However, he left it there, and for a little, they sat in companionable silence, occasionally sipping from their glasses. She was a peaceful person. He hadn’t expected to like just being with her. He hadn’t expected to kiss her and mean it.
He gazed at her profile, enjoying her quiet beauty. “Perhaps, once we have set everything in motion here, we can take a trip to the continent. If you would like.”
She looked round in surprise. “But you have so much to do here.”
“I think it would be good to escape for a while, do only as we wished, and get to know each other a little better. Besides, it is always fun to visit other countries.”

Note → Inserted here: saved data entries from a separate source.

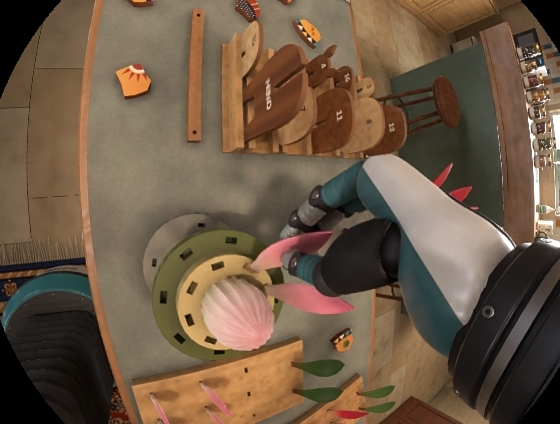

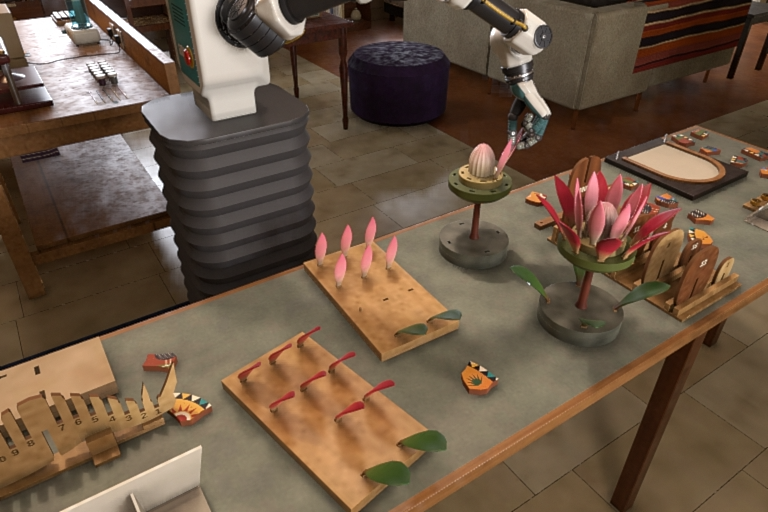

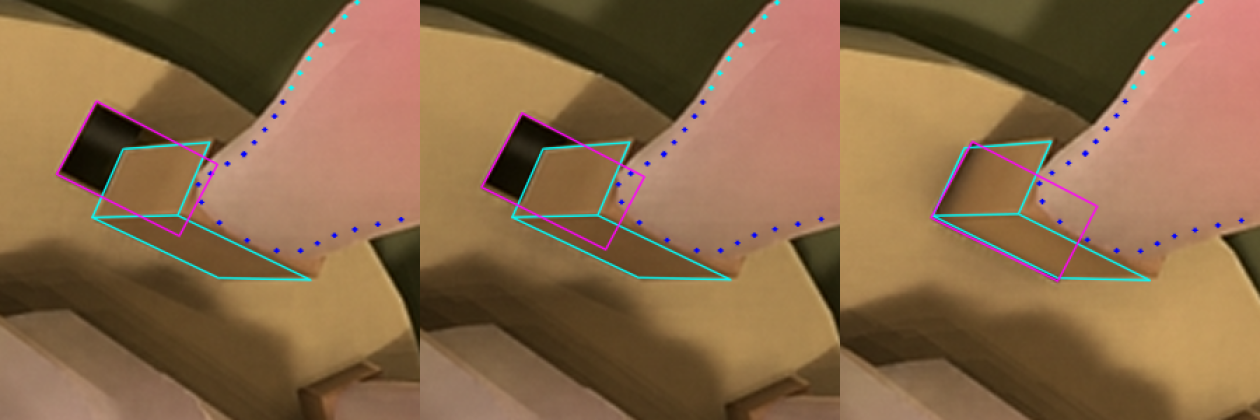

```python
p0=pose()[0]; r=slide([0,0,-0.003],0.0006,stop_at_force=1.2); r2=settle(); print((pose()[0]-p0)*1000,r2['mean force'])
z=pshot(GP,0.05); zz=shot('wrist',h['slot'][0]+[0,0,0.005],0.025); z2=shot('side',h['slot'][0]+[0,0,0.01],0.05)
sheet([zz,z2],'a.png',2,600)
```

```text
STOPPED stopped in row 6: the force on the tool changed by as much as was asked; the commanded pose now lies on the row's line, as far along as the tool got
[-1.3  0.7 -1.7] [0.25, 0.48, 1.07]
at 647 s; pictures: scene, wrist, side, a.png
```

A little frown tugged at her brow as she searched his face. “Did I tell you that we all came so eagerly to the princess that evening because we hoped she was taking us abroad with her?”
He shook his head.
“Then you are not just being kind to me?”
“Oh, I’m far too selfish for that. I hope it might be kind to both of us.”
In the candlelight, her eyes seemed to glow softly before her lashes swept down, hiding whatever emotion she felt. A delicate flush stained her cheeks. He didn’t know if it was embarrassment or pleasure, and he had to force back his impulse to take her in his arms, to kiss her properly this time. He didn’t know yet what either of them wanted… But the thought of finding out excited him.
*
Like the gentleman he was trying hard to be, he left her at her bedchamber door, with no more than a chaste kiss on the hand. He imagined her breathing quickened, and then, before he could do or say anything else, she slipped free and closed the door on him.
He smiled ruefully to himself as he walked the long, winding passages to his own chamber. No light shone under any of his guests’ doors. All must be asleep. He hoped his grandfather would leave again tomorrow to relieve Deborah’s stress.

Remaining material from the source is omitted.